One of the unexpected side effects of doing everything remotely is that it is now virtually impossible to get out of IEP meetings. Or, at least, it’s kind of rude, and I do want to look like I’m at least trying to earn my paycheck. Previously, these things were always scheduled during the school day, and they do always want a regular ed teacher there (are legally required to, I think) but nobody is about to provide coverage for them, so they basically look for whatever teacher happens to have a prep period at the same time as the meeting. Which means that I might attend no more than two or three in a grading period under normal circumstances.
Well, now I have no schedule, so I’m attending three or four of these things a week. Which, again, this isn’t the part I’m complaining about– it’s fine, I’ll trade extra IEP meetings for the fact that I haven’t had to tell anyone to sit down and do their work for a month. I am absolutely coming out ahead here.
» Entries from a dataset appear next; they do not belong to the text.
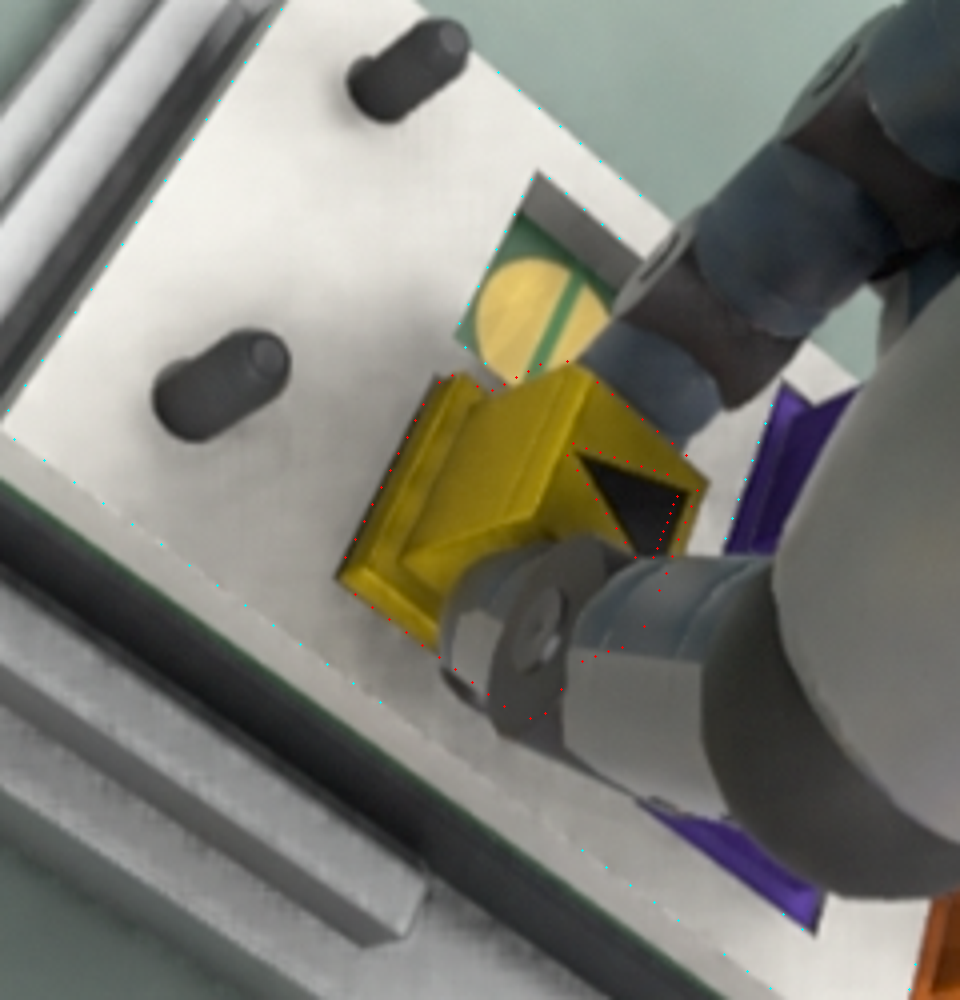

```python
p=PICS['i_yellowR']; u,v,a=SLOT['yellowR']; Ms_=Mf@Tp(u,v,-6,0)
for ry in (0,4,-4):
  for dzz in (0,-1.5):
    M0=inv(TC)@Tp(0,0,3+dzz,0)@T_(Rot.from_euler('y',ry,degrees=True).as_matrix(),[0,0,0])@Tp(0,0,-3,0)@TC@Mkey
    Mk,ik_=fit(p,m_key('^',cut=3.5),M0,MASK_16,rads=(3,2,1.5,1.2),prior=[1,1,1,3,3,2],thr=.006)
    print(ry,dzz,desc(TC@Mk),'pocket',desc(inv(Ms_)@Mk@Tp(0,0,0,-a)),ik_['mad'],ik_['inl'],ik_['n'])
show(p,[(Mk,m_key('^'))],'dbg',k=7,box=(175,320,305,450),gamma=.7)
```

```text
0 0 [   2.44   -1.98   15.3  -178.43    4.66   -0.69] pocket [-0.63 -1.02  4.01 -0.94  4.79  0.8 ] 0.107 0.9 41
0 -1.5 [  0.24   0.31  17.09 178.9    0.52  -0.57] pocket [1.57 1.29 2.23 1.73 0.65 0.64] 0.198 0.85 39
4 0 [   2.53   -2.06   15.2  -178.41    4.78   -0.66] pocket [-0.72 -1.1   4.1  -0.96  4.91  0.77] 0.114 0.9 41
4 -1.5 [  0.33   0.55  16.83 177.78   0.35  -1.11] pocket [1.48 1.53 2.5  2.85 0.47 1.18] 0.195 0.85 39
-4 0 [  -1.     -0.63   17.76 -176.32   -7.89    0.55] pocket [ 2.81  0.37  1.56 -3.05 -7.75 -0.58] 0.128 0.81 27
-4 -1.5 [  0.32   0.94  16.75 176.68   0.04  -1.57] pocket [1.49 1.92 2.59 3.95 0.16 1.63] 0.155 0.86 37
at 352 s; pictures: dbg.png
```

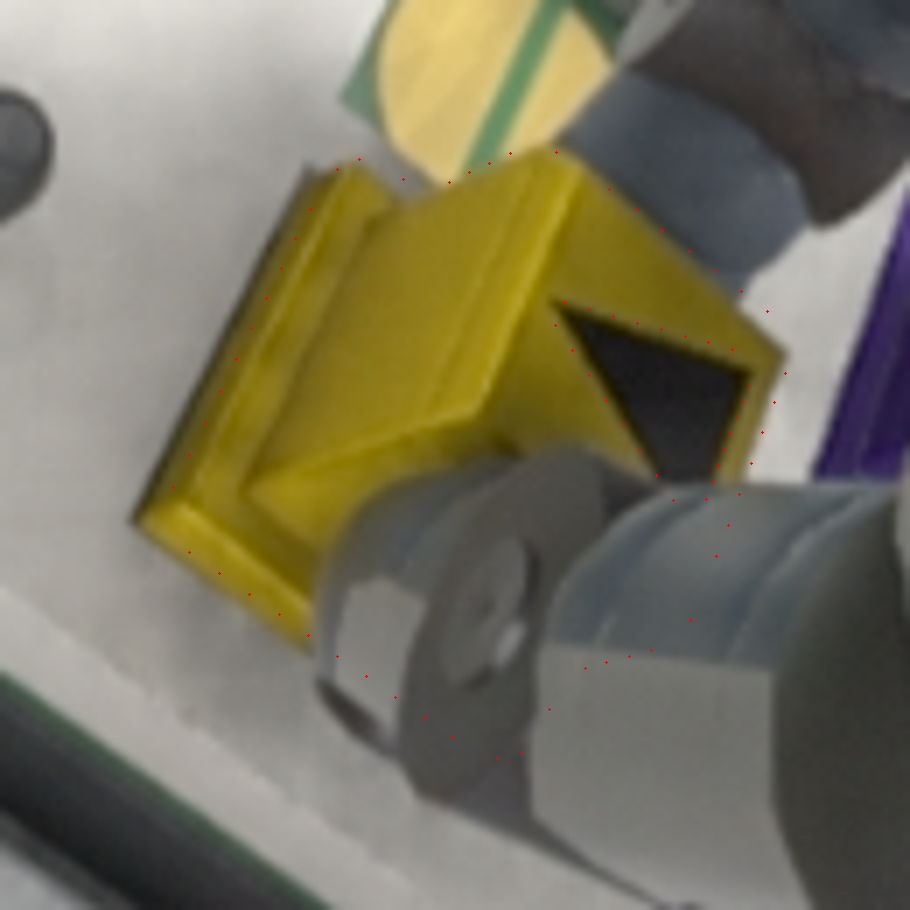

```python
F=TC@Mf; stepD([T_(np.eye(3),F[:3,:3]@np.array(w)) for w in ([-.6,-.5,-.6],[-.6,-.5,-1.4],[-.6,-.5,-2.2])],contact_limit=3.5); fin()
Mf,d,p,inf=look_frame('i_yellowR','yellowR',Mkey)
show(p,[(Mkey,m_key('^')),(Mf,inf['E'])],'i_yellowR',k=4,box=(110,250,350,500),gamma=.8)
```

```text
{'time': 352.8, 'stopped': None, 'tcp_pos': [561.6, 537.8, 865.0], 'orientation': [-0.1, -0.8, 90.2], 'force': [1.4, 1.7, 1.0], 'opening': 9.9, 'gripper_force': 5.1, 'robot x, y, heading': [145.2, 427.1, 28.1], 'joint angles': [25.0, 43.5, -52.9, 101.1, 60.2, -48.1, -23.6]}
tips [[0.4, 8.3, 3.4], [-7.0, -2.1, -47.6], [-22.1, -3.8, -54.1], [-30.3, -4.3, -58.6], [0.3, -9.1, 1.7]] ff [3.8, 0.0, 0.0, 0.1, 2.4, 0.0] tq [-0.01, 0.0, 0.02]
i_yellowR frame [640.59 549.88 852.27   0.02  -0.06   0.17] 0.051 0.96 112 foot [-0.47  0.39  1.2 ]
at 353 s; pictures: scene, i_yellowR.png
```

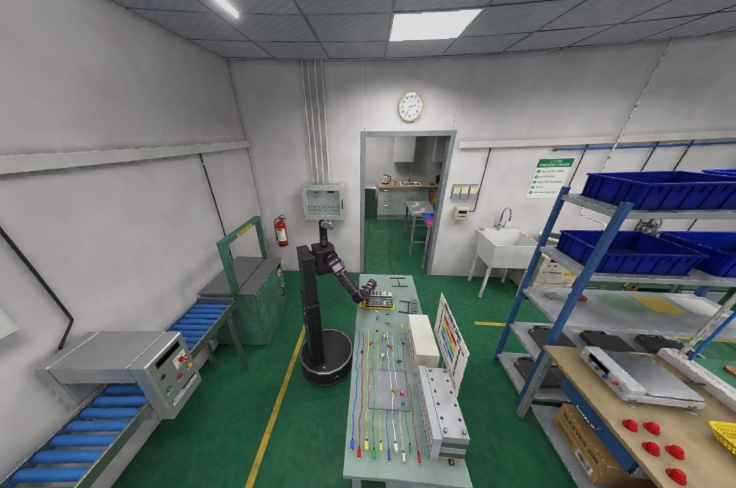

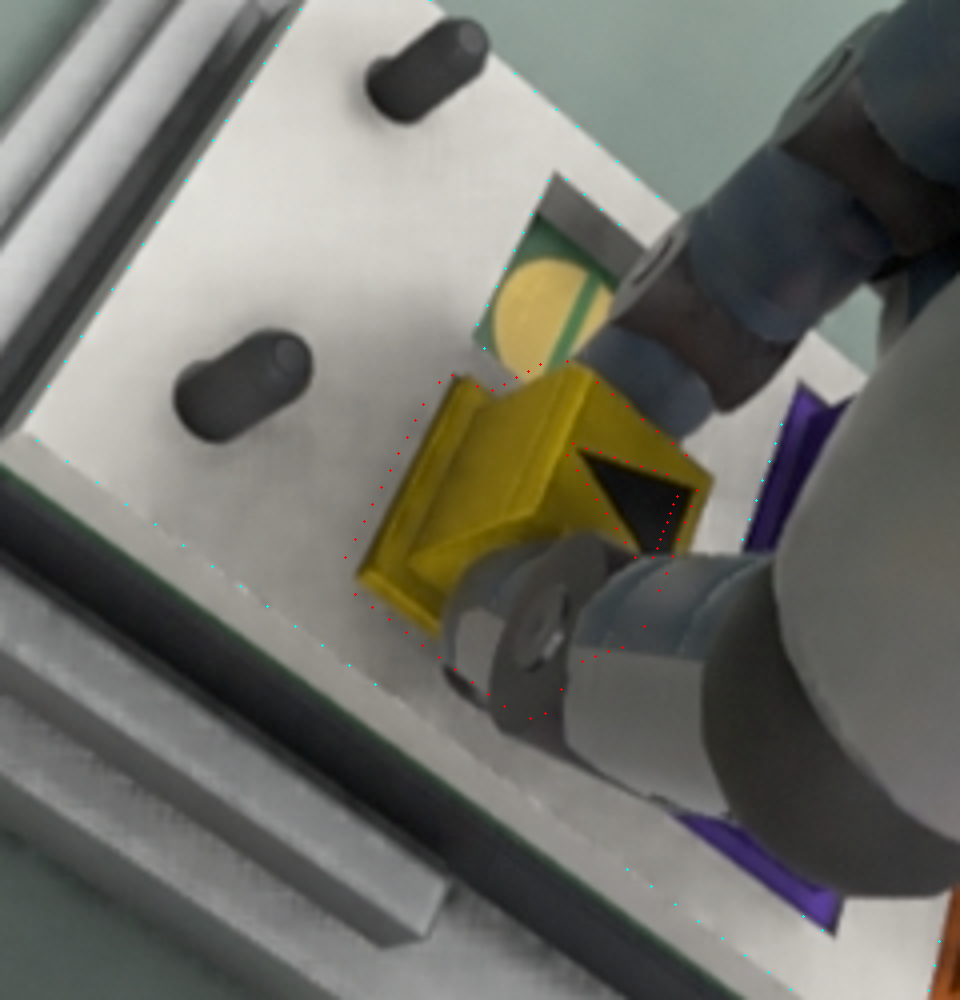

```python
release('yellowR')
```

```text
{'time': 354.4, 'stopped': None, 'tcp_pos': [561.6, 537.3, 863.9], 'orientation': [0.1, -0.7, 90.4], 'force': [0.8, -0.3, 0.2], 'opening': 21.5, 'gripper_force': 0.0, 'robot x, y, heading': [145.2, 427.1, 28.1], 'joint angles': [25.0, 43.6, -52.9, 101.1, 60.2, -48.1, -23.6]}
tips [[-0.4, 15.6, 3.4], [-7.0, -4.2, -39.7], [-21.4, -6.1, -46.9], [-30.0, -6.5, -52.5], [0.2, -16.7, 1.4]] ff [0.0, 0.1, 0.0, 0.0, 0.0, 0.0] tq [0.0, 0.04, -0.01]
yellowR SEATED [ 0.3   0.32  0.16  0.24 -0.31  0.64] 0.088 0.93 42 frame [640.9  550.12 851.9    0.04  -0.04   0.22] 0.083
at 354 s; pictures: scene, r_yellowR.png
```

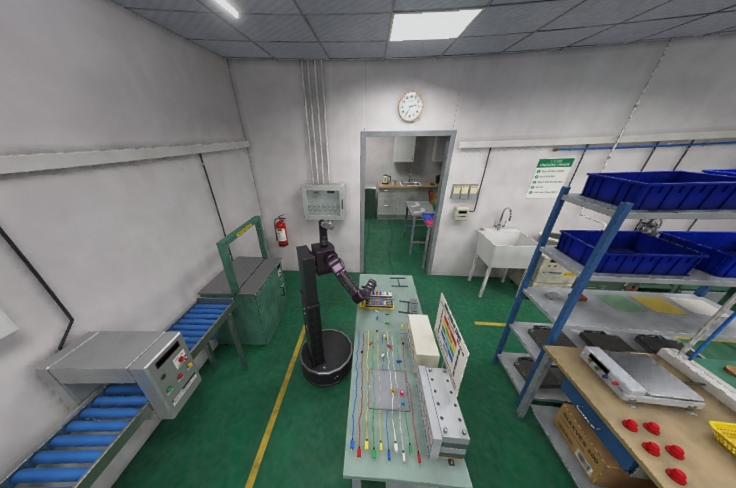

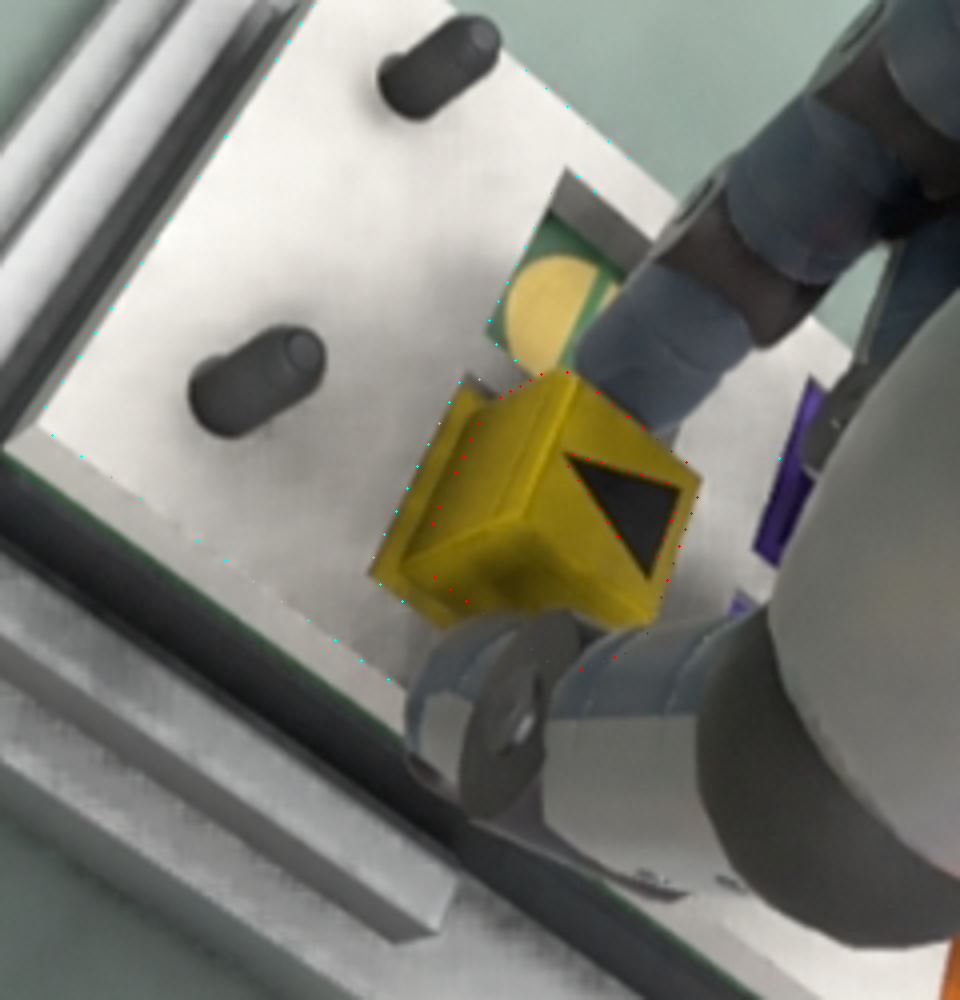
So this particular kid is a good kid. He tries, most of the time, and while I do need to keep an eye on him and encourage him to do his work once or twice a period he’s a sweet kid and he’s not a discipline issue, which means I’ll break my back for him if I need to. He’s a 504 kid, not on an IEP, and the 504 is for ADHD, and honestly he’s a pretty mild case– I have 7-8 kids in every class with a higher degree of ADHD than Sean (not his real name) does. So I’m expecting this meeting to go pretty smoothly, honestly. He gets all the accommodations he’s supposed to so there shouldn’t be any problem. I am, however, planning on bringing up the fact that he’s currently failing my class– and I suspect I’m going to find out that internet access is an issue, which will lead to me figuring out some other way for the kid to get his assignments to me.
It’s kind of weird, then, when Grandma starts off the conference by complaining about Sean’s little sister, Shauna, and how she can’t believe that her grandkids have just been “passed along” all this time when they can’t do any math. She said that Shauna had no idea how to do yesterday’s assignment and she had to sit down with her forever to get it done.
I, uh, am also Shauna’s math teacher. Now, she has two, so I double-check to make sure I know what assignment Grandma is talking about, and yep– it’s mine. Which is review. Of averages.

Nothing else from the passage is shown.